Vous êtes de retour en Italie après quelques années, avec ces deux concerts : quelle est votre relation avec notre pays ?

J'aime l'Italie, votre culture, des villes comme Rome, Milan, Naples, Florence, Turin et Venise. L'environnement italien est pour moi une source d'inspiration constante (sans parler de la nourriture, qui est tout simplement divine !) : j'aime les gens en Italie, je les trouve très passionnés. Je pense qu'il existe un lien souterrain entre les Italiens et les Chinois : je ne saurais dire pourquoi, mais vous et moi aimons manger et parler beaucoup, en faisant de nombreux gestes de la main. C'est particulièrement vrai dans ma région d'origine, qui se trouve dans le nord de la Chine : j'ai l'impression que nous nous comportons d'une manière très italienne ! J'attends donc beaucoup de ces deux concerts, et je suis honoré que les billets se soient vendus très rapidement. En outre, le récital de Rome sera la première fois que je jouerai ce nouveau répertoire, qui comprend la Pavane de Fauré, les Kreisleriana de Schumann, la Polonaise op. 44 et une sélection de Mazurkas de Chopin. Je veux jouer au mieux de mes capacités pour ce public.
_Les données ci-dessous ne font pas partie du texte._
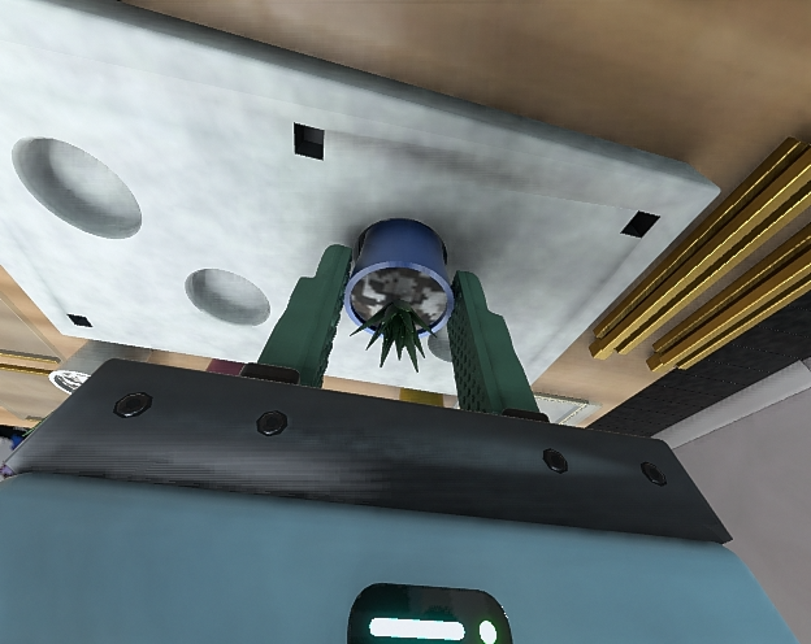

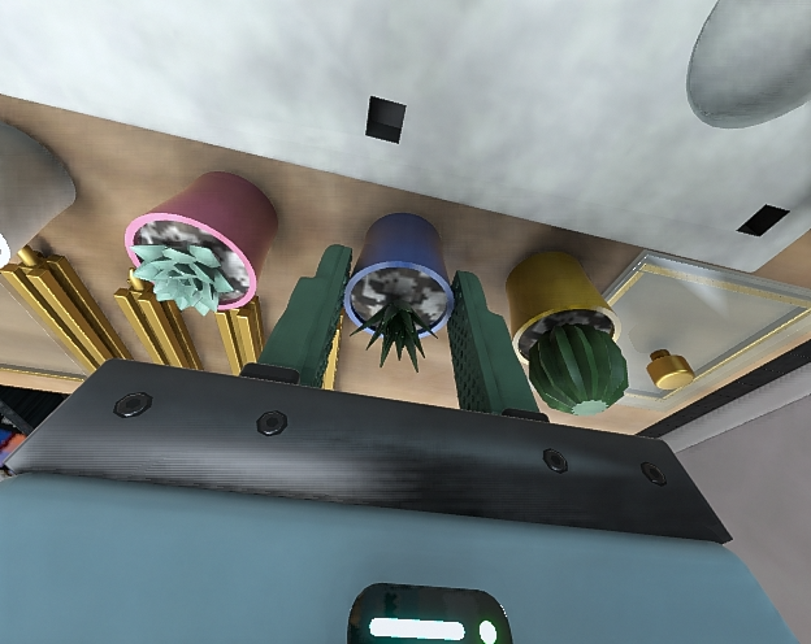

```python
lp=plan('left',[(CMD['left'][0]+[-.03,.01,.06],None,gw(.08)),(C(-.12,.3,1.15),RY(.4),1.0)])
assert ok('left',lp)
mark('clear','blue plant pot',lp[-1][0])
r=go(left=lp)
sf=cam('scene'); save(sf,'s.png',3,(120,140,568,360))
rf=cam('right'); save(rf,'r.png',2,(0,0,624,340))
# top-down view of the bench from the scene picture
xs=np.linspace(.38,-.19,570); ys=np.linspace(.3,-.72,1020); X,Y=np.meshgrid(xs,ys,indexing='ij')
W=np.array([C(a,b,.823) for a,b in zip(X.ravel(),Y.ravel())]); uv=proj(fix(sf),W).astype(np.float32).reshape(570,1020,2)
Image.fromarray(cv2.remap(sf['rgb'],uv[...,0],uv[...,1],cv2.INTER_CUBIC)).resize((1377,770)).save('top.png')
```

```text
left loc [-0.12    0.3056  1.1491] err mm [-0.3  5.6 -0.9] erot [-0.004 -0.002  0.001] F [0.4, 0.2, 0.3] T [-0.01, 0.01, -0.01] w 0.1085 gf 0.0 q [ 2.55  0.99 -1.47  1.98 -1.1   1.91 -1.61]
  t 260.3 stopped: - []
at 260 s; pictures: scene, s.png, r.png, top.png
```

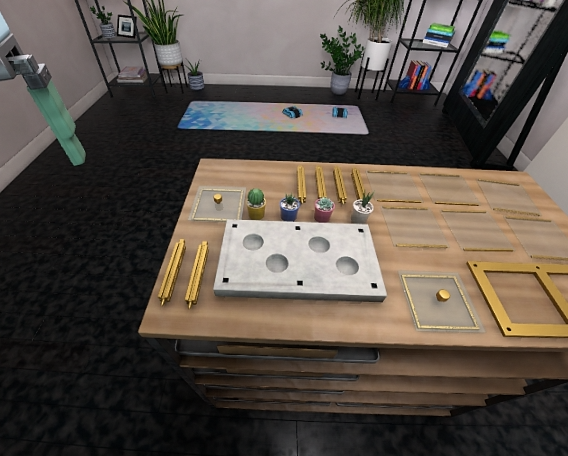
Vous avez réalisé de nombreux enregistrements : écoutez-vous également ceux de vos collègues d'hier et d'aujourd'hui ?

Bien sûr, je suis un grand fan, en particulier des enregistrements des générations qui ont précédé la mienne. Je peux citer Martha Argerich, Daniel Barenboim, Arthur Rubinstein. Il m'arrive aussi d'écouter des pianistes plus jeunes, même si ce n'est pas aussi souvent que je le souhaiterais. Mais j'aime écouter des interprétations différentes pour trouver l'inspiration pour moi-même.

Et avez-vous des projets d'enregistrement à venir dont vous pouvez nous parler ? 

Je ne sais pas encore : nous travaillons toujours sur des idées, par exemple en complétant les Concertos de Beethoven. Pour l'instant, l'objectif est de faire " fonctionner " ce répertoire français : mais probablement pour le prochain disque, j'explorerai de nouvelles choses, la musique espagnole, la musique italienne qui peut dire ?

Propos recueillis par Nicola Catto que nous remercions vivement de nous avoir autorisé à reprendre cette interview pour le public francophone.